Inicio » Edición Impresa » FICCIÓN » Política, guerra, parentesco, sociedad

Política, guerra, parentesco, sociedad

FICCIÓN

 

Un período inmanejable de la historia argentina en las complejas ficciones de Carlos Gamerro.

 

El relato social de la historia argentina reciente está organizado en gran medida, y acaso como ningún otro, en torno a relaciones de parentesco: madres, abuelas e hijos, apropiadores y apropiados son personajes centrales en un relato en que los lazos sanguíneos se constituyen como zonas de tensión política y ponen en cuestión incluso certidumbres que nos gustaría ver siempre firmes. Así ocurre, por ejemplo, con la idea de que la familia de cada cual es aquella en la que ha pasado sus años de formación, más allá de su legado genético. Esa perspectiva, que nos permite defender ante todo la validez idéntica de padres biológicos y padres adoptivos, entra en conflicto en nosotros mismos cuando respaldamos la importancia del Banco Nacional de Datos Genéticos, que resulta imprescindible para esclarecer filiaciones ocultas a partir de la última dictadura militar y que aún permanecen en gran número escondidas. Pero además, si el parentesco cobra relevancia, se debe también a que han sido sobre todo los involucrados en esas relaciones (madres, abuelas, hijos) quienes en buena medida han llevado adelante la construcción de nuestro relato histórico. Sus voces, casi siempre antes que la de cualquier otro, han concebido para todos nosotros lo inconcebible, y es en sus discursos donde buscamos todavía las palabras adecuadas para considerar lo que sucedió.

Una voz, sin embargo, no es otra cosa que una voz. Si algo ha mostrado la narrativa argentina de los últimos treinta años es que no es imprescindible llevar la sangre de algún participante directo para buscar un tono, para figurar la relación entre un cuerpo y una palabra. Y a su vez también nos ha enfrentado con la evidencia de que resulta difícil esquivar esa perspectiva cuando intentamos elaborar el relato político-social de nuestra historia.

Desde hace tres meses, está en cartel en Buenos Aires Las Islas, versión escénica de la primera novela de Carlos Gamerro. Dirigida por Alejandro Tantanian y con dramaturgia del mismo Gamerro, abre un campo de observación interesante para esta cuestión: la trama de la novela que allí se reconstruye pone en escena una articulación entre parentesco y política que caracteriza en gran medida todo el proyecto de Gamerro.

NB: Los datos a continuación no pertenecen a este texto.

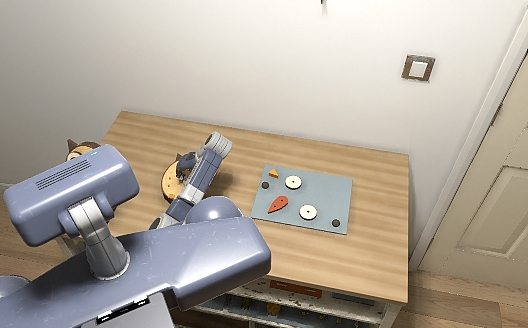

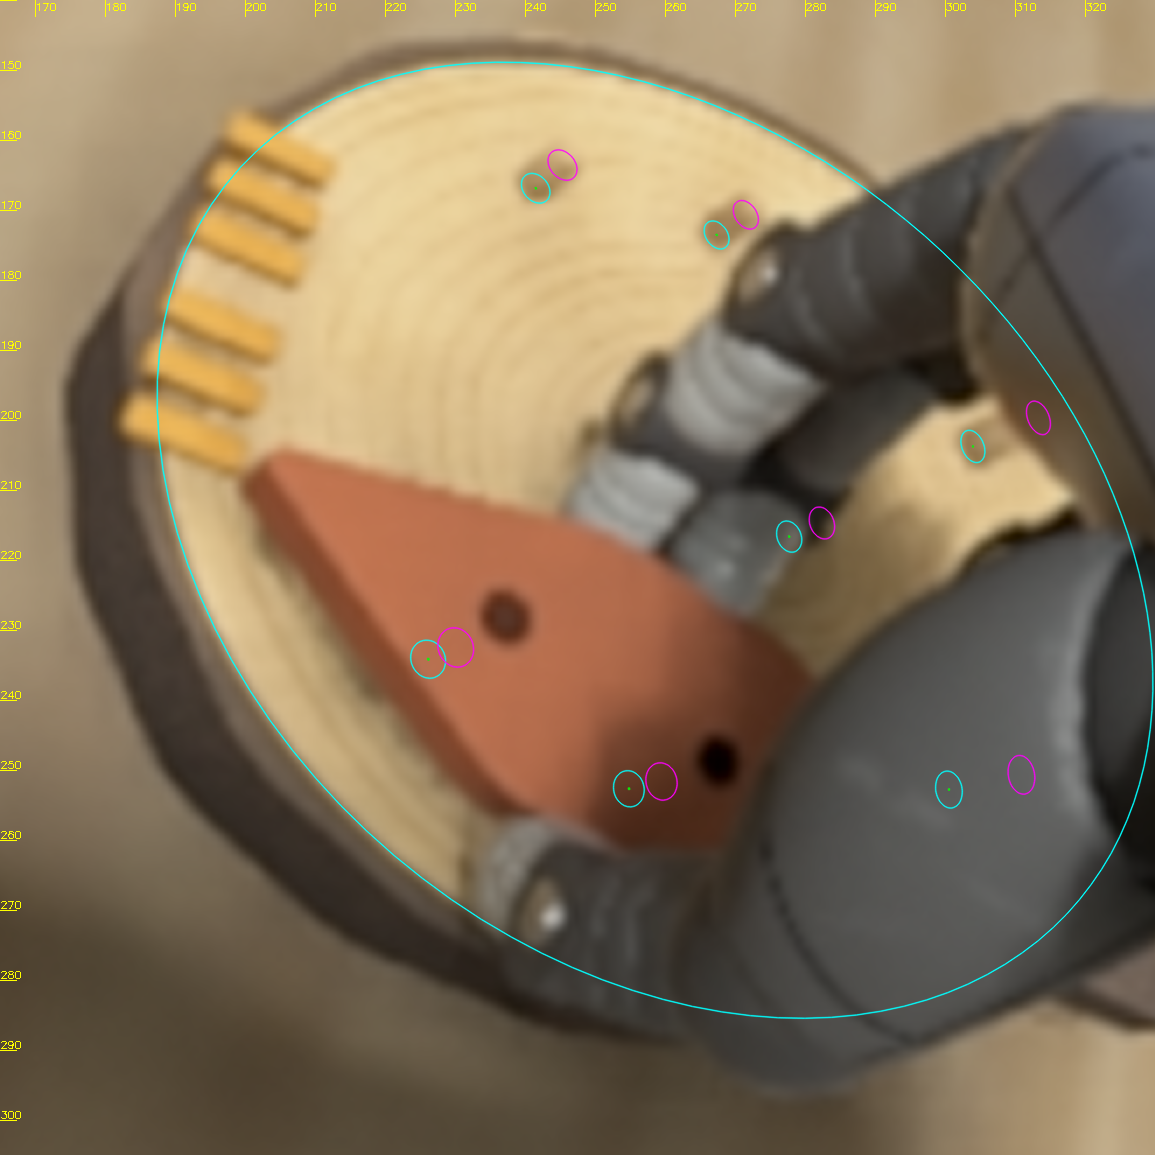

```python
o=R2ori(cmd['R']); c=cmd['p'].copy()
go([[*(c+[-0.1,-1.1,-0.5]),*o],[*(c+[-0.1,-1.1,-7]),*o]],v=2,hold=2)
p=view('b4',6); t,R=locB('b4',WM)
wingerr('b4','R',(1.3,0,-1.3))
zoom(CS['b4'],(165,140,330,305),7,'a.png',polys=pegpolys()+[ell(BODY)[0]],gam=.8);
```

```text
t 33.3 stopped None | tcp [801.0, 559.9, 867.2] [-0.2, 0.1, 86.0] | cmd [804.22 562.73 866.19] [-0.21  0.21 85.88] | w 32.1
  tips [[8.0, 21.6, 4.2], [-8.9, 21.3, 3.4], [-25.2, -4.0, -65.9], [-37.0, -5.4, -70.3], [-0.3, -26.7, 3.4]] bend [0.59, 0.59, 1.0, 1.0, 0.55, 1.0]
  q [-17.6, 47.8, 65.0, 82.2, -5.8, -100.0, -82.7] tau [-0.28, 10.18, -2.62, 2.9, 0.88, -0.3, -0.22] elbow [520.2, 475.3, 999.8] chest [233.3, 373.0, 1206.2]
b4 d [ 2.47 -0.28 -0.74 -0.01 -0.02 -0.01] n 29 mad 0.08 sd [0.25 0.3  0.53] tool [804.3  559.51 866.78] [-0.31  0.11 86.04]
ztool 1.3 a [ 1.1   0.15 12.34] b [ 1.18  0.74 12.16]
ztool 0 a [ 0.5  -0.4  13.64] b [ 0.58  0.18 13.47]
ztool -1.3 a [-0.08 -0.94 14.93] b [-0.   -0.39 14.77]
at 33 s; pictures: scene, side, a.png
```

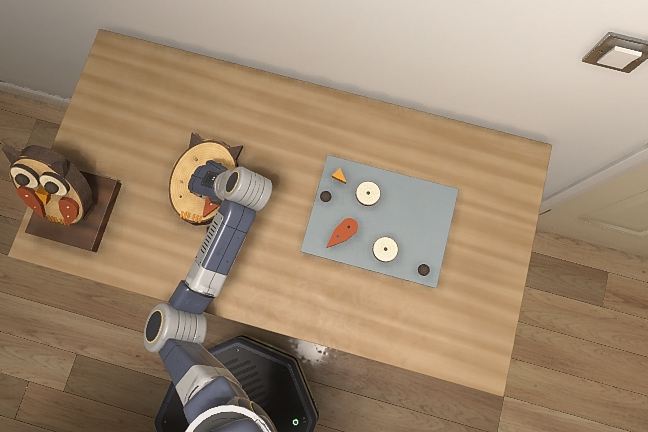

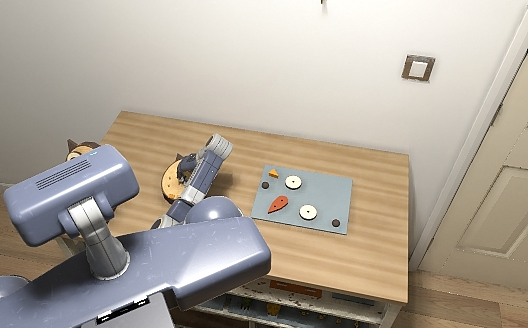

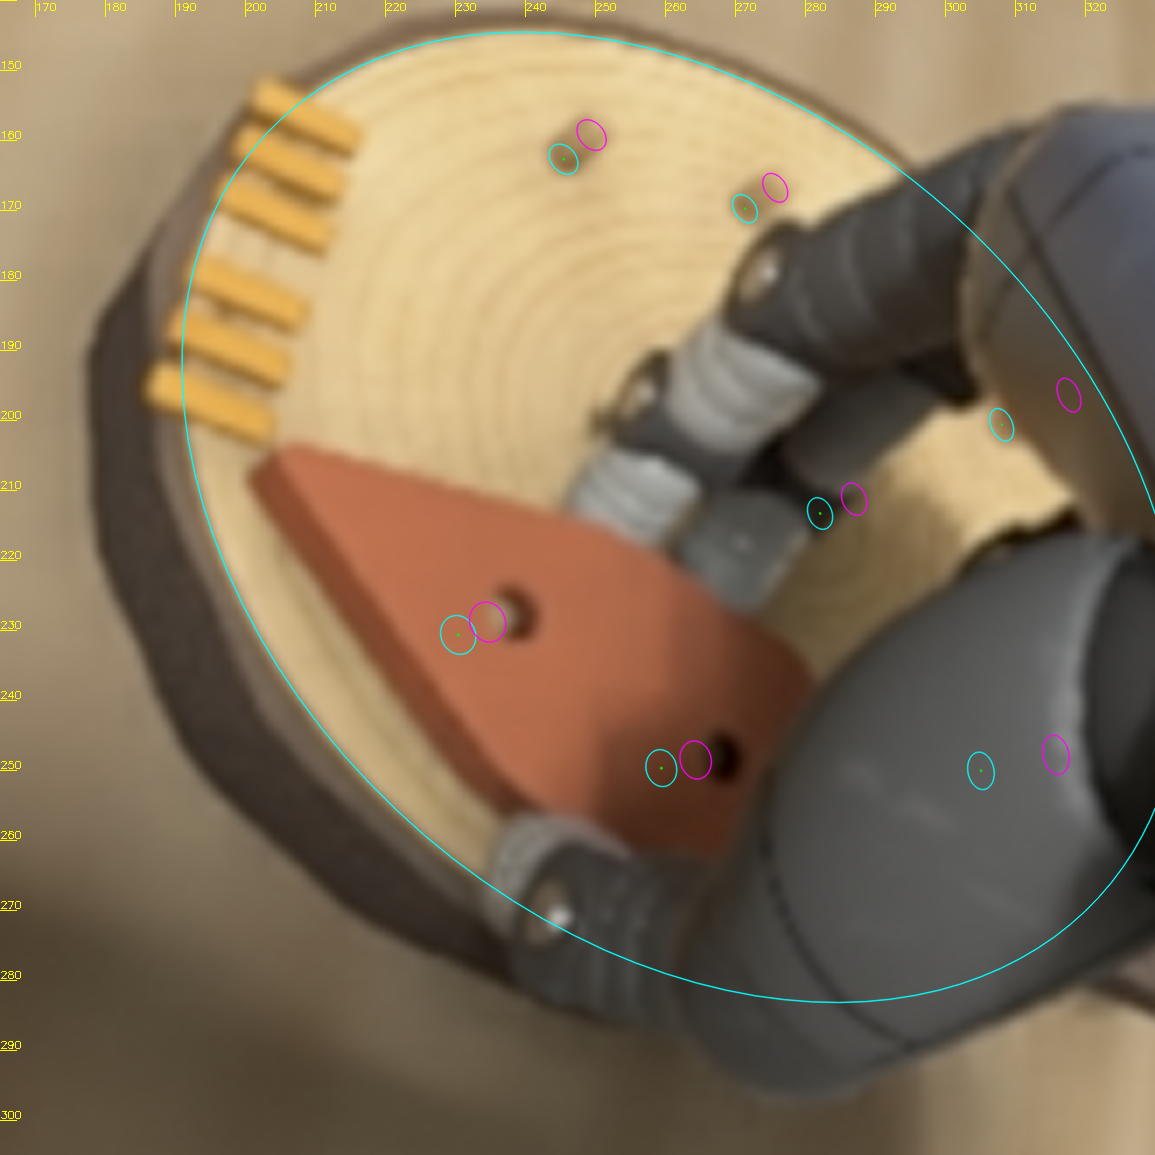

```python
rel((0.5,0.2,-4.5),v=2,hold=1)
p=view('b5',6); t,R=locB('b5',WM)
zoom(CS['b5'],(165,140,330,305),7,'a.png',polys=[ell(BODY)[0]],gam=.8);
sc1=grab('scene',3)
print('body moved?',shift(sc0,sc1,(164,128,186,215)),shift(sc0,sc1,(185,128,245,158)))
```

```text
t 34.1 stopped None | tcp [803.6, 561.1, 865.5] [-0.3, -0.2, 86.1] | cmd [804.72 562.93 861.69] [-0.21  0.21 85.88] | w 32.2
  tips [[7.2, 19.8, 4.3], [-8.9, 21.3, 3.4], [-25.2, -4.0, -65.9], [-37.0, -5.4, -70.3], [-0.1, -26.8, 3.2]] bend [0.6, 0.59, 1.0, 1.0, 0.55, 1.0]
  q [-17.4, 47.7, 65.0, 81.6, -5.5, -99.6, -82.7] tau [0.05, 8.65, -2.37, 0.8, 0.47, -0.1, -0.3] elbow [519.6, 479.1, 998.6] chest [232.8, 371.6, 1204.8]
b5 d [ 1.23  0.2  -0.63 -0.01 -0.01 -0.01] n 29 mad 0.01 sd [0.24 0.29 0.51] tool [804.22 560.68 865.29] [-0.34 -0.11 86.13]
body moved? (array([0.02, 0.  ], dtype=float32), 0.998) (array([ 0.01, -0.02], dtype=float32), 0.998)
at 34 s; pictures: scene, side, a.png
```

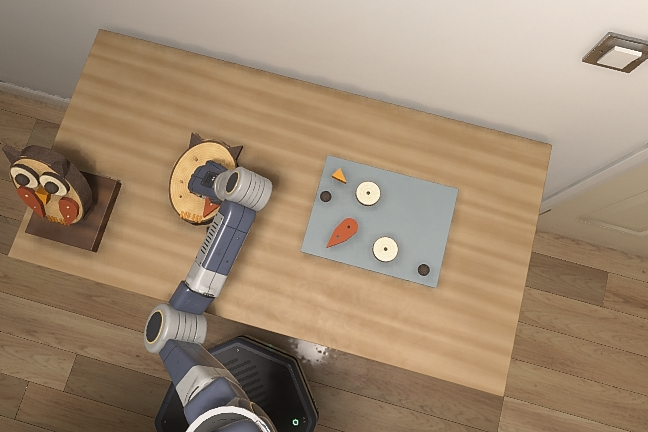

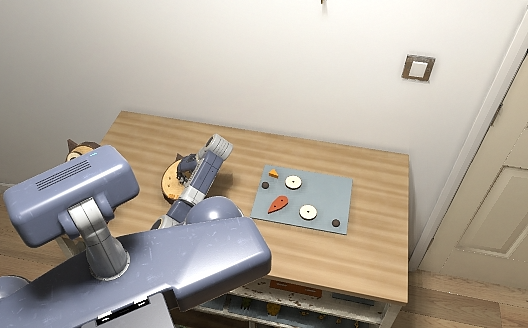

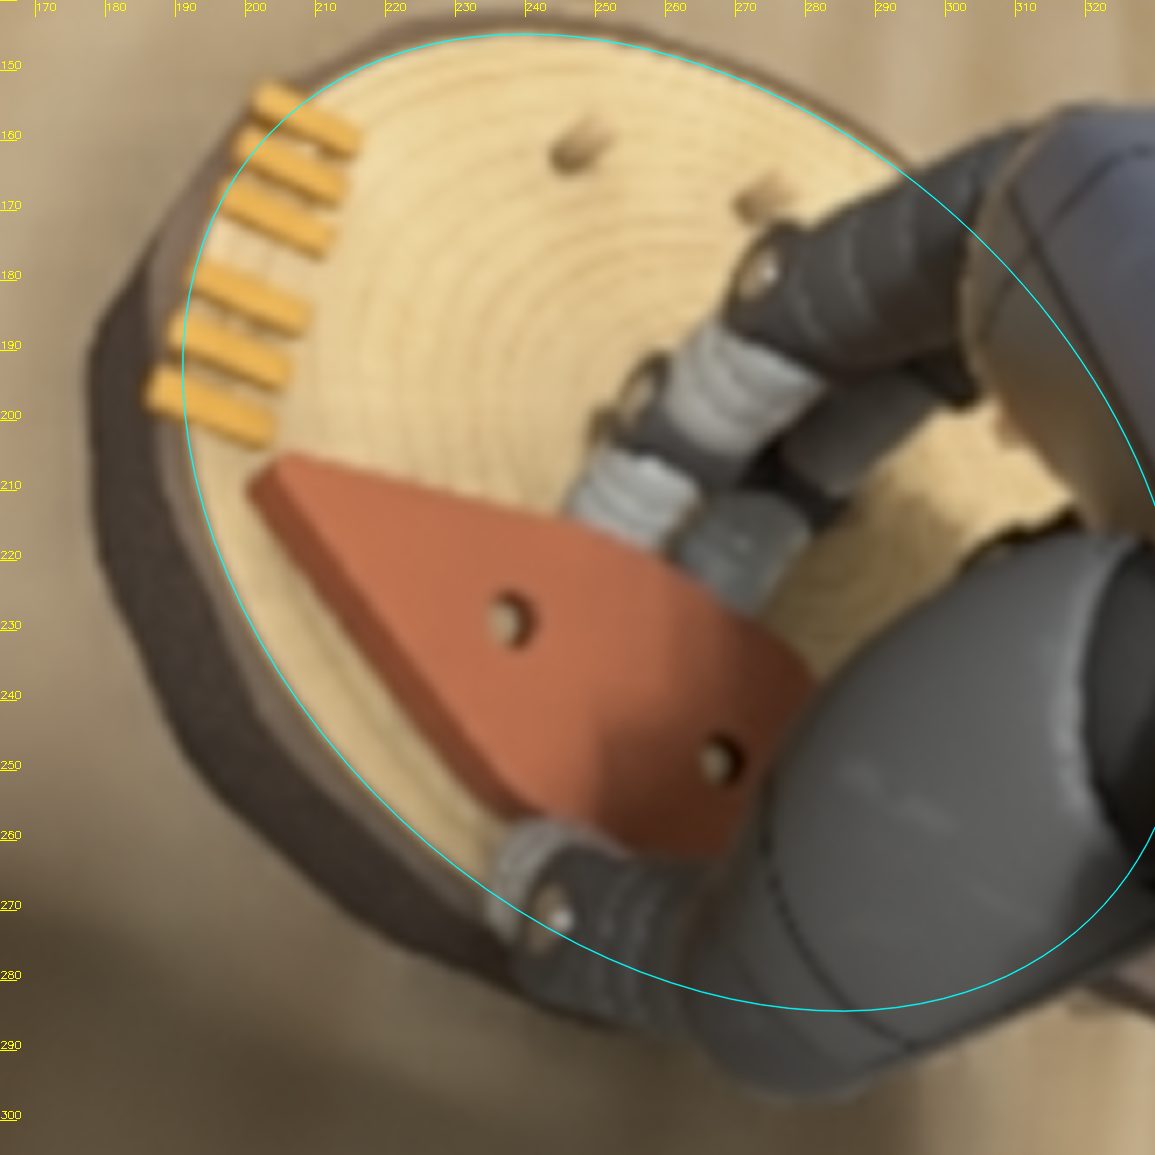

Al respecto, conviene aclarar ahora que estas páginas no se dedican estrictamente a esta transposición; mejor es indicar que han encontrado a partir de algunos de sus elementos una perspectiva desde la cual analizar y acaso discutir un modo de concebir el relato social argentino.

Cada nueva ficción de Gamerro interviene y desarrolla un mismo universo. Así, dos de sus novelas, Las Islas (1998) y El secreto y las voces (2002), son narradas por Felipe Félix, un hacker que ha combatido en Malvinas. En la primera de ellas se cuenta su encuentro con Fausto Tamerlán, un poderoso empresario que ha perdido a su hijo dilecto en las islas; en la segunda, el viaje de Felipe Félix al pueblo donde su padre ha sido el único desaparecido durante la dictadura militar. Luego, La aventura de los bustos de Eva (2004) y Un yuppie en la columna del Che Guevara (2011) componen una única ficción que presenta como protagonista a Ernesto Marroné, un ejecutivo de las empresas de Tamerlán que ha formado parte de Montoneros (sin que esté claro siquiera para él mismo con cuánta convicción) y ha participado confusamente en el secuestro de su jefe a manos de esa organización. Los centros gravitatorios que rigen este universo son cuatro: el emporio Tamerlán, representación del crecimiento del poder de las compañías privadas en los últimos cuarenta años; el nebuloso Malihuel, un pueblo de provincia que sirve a modo de sinécdoque de la Argentina y donde se explora la actuación colectiva de la población en torno a la desaparición de uno de sus miembros más prominentes; la Guerra de Malvinas, donde ha combatido Felipe Félix y ha muerto el hijo de Tamerlán; y la organización Montoneros, a la que han pertenecido Ezcurra y Marroné. Para completar esta somera descripción, aunque su lugar es menor en el problema que nos interesa, debe mencionarse El sueño del señor juez (2000), segunda novela de Gamerro, que narra un momento fundacional en la historia de Malihuel en el siglo XIX. Tal vez es una celebración, aunque irónica, de los independentismos latinoamericanos: una suerte de Fuenteovejuna argentino con rasgos míticos.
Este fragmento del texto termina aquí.